Em 1872, Nietzsche ainda era um jovem professor de filosofia
clássica na universidade da Basileia; tinha acabado de publicar seu
primeiro livro, O nascimento da tragédia no espírito da música,
e escrevia textos que deveriam preceder outros cinco livros, nunca
terminados. Estes textos foram enviados pelo autor no final de 1872 à
Sra. Cosima Wagner, mulher do famoso compositor alemão Richard Wagner,
por quem Nietzsche tinha uma grande admiração quando jovem; e só foram,
publicados muito mais tarde, junto com outros escritos deixados pelo
autor, nos volumes das suas obras completas.
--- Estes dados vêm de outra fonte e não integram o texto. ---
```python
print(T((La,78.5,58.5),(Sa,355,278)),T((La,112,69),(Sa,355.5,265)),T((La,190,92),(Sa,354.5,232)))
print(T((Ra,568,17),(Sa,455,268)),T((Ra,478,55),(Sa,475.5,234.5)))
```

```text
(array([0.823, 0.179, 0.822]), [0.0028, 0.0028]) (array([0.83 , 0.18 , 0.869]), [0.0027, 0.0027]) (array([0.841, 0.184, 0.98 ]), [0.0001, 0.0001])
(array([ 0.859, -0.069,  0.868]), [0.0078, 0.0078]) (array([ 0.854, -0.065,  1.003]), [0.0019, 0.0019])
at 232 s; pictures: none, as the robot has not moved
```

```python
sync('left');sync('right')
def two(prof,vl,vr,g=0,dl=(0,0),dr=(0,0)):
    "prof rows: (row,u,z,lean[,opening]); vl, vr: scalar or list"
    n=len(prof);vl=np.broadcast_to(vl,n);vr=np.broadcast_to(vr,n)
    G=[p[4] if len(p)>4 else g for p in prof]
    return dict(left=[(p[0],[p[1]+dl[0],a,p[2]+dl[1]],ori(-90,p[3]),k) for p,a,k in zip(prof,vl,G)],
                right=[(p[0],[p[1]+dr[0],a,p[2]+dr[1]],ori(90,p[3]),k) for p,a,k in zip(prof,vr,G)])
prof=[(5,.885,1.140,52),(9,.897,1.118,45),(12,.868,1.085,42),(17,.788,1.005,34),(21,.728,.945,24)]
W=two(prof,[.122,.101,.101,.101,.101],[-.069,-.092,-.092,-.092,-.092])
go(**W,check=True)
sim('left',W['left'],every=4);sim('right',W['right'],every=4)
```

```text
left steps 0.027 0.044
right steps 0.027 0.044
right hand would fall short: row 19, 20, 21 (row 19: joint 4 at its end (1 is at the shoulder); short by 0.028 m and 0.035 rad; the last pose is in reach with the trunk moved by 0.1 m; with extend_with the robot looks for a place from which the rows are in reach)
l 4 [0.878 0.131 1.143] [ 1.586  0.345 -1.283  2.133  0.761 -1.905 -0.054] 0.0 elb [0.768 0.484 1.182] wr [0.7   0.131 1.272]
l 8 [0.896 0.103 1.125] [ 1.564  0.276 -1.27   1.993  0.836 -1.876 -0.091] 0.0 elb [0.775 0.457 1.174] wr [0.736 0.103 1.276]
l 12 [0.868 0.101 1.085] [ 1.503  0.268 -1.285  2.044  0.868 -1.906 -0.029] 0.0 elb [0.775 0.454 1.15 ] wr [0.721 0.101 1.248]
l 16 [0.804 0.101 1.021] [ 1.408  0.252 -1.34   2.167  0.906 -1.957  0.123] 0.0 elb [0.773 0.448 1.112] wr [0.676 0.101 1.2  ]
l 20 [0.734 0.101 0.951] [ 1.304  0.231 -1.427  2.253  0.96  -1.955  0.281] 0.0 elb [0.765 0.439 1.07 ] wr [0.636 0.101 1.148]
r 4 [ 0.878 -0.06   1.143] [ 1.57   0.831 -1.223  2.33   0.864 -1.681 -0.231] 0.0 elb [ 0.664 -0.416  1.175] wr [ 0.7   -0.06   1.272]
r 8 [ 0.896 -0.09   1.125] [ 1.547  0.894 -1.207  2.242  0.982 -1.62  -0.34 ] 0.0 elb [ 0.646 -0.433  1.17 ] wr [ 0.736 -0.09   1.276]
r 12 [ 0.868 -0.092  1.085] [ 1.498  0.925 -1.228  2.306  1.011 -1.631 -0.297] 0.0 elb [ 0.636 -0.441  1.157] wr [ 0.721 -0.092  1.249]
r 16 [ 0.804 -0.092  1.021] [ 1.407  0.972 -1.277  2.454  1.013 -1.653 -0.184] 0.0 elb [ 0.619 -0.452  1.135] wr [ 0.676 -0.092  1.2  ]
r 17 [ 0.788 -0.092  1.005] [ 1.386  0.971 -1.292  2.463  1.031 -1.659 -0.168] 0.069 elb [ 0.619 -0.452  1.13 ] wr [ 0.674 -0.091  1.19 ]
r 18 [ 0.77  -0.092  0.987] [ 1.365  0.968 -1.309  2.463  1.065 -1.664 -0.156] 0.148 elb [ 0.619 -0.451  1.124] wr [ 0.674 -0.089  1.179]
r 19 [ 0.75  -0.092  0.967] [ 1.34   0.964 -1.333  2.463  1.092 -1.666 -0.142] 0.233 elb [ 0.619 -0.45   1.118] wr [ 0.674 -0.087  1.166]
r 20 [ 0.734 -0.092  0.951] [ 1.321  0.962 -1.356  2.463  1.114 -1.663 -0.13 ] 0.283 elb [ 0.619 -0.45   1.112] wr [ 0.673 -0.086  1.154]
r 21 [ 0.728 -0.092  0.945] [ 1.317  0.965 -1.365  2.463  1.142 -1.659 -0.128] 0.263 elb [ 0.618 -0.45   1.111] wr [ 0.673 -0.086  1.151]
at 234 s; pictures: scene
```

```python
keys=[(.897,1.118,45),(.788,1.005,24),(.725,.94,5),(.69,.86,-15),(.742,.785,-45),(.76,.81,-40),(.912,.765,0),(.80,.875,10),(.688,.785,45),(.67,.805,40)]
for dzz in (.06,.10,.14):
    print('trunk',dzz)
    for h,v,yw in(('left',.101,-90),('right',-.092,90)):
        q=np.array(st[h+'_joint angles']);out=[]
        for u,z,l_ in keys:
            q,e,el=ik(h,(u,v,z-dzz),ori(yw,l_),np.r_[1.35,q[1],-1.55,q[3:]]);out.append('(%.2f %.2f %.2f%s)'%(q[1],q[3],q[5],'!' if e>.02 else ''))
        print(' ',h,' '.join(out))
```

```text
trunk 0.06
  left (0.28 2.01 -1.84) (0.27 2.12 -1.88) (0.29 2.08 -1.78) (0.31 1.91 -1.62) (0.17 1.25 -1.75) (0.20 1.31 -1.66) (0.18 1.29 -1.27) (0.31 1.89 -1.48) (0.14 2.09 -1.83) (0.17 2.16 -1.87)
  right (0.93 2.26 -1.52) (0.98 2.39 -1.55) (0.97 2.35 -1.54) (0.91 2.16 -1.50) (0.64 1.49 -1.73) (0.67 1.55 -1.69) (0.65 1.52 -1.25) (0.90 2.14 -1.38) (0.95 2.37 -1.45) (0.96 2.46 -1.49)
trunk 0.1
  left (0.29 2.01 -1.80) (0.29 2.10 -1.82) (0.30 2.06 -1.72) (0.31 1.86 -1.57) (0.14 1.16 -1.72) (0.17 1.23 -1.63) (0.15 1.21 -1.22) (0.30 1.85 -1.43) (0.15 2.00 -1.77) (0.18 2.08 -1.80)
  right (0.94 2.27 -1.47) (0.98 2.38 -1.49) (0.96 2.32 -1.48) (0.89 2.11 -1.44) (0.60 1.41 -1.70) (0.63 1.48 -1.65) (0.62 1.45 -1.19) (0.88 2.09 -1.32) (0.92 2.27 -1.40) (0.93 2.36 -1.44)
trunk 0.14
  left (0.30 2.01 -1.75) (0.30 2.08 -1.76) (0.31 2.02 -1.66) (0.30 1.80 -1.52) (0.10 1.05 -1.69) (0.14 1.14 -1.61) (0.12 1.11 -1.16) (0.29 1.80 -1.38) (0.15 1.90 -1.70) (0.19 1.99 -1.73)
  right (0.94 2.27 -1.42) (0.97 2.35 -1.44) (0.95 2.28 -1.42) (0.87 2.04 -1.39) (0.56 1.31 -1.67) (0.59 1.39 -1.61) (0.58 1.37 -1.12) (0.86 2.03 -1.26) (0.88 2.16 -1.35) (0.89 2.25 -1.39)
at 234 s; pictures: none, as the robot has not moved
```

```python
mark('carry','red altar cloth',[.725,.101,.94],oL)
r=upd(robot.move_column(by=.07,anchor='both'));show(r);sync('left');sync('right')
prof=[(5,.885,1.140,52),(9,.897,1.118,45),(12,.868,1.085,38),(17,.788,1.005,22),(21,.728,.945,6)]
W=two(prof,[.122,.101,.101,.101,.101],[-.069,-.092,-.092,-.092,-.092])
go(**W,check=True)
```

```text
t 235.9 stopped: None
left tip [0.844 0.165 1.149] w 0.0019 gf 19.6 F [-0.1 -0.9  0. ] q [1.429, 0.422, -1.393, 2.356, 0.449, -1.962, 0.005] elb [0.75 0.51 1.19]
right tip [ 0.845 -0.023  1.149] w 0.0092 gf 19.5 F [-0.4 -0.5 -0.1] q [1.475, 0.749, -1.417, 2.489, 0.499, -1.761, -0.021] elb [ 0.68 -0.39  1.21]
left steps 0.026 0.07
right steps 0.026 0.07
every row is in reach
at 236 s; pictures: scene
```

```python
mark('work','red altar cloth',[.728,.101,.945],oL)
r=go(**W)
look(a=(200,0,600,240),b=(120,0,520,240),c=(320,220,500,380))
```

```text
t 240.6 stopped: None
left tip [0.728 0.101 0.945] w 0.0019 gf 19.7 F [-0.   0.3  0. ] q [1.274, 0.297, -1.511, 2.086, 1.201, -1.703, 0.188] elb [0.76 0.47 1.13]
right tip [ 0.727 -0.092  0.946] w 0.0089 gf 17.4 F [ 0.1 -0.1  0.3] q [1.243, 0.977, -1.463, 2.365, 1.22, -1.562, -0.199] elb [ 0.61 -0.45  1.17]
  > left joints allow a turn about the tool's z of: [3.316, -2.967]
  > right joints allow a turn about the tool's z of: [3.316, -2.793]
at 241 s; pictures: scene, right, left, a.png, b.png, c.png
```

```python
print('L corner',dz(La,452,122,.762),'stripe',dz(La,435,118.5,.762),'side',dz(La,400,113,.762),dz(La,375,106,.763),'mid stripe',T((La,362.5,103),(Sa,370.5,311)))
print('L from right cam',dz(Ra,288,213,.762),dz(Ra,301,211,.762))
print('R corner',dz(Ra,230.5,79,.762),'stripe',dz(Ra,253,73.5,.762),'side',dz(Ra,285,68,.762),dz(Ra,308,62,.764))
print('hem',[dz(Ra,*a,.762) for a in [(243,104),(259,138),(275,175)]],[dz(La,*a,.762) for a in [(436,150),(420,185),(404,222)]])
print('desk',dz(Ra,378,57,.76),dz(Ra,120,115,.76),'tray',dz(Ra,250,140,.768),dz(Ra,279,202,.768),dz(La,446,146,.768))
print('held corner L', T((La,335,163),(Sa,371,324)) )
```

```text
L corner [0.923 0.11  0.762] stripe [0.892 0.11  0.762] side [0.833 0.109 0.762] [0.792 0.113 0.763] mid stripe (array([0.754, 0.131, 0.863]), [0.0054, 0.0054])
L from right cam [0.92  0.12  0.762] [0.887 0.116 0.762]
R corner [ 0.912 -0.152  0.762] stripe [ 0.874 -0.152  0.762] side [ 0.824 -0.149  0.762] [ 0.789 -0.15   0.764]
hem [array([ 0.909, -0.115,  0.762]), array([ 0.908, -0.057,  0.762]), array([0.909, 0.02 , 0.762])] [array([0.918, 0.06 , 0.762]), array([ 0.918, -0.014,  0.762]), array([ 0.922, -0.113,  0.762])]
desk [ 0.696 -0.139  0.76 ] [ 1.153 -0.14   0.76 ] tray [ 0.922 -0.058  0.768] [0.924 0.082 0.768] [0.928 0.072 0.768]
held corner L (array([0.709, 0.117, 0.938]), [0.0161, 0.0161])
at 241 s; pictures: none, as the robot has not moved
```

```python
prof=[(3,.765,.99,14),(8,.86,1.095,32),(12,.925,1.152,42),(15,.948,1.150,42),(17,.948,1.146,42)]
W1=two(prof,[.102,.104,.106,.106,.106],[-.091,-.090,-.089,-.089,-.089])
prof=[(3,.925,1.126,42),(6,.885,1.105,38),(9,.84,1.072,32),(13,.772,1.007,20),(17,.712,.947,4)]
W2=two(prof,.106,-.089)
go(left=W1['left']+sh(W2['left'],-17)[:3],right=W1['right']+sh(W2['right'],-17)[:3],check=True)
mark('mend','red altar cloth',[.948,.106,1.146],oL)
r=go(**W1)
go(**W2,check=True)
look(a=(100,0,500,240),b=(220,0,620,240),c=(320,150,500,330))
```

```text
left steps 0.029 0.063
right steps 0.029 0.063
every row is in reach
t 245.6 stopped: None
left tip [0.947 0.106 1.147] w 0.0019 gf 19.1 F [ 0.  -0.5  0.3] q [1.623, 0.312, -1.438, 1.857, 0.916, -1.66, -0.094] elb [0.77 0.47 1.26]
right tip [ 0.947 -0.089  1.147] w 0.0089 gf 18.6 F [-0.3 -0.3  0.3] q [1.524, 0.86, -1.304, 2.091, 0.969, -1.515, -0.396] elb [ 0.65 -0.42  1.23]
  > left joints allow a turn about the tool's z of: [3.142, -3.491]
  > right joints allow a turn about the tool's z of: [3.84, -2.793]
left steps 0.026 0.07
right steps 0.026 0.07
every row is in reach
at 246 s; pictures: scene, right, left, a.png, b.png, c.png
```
Cinco prefácios para cinco livros não escritos – título dado
pelo próprio Nietzsche – é a primeira tradução brasileira do volume que
reúne estes textos: “Sobre o PATHOS da verdade”; “Sobre o futuro de
nossos institutos de formação”; “O estado grego”; “Sobre a relação da
filosofia de Schopenhauer com uma cultura alemã”; “A disputa de Homero”. Constituindo, ao mesmo tempo, indicações e projetos concentrados das
obras que os sucederiam, estes textos abrem diferentes possibilidades de
questionamento, tematizando a cultura, a Alemanha do século XIX, a arte
e a filosofia, a verdade e o conhecimento. Como ocorre em outras obras
do filósofo, estas questões estão baseadas no chamado helenismo, ou
seja, em uma interpretação da cultura grega, de Homero e Heráclito,
Sócrates e Platão, dos historiadores Heródoto e Diógenes Laércio. Essa
base é o ponto de partida para o pensamento de Nietzsche, na crítica da
sociedade e dos valores modernos.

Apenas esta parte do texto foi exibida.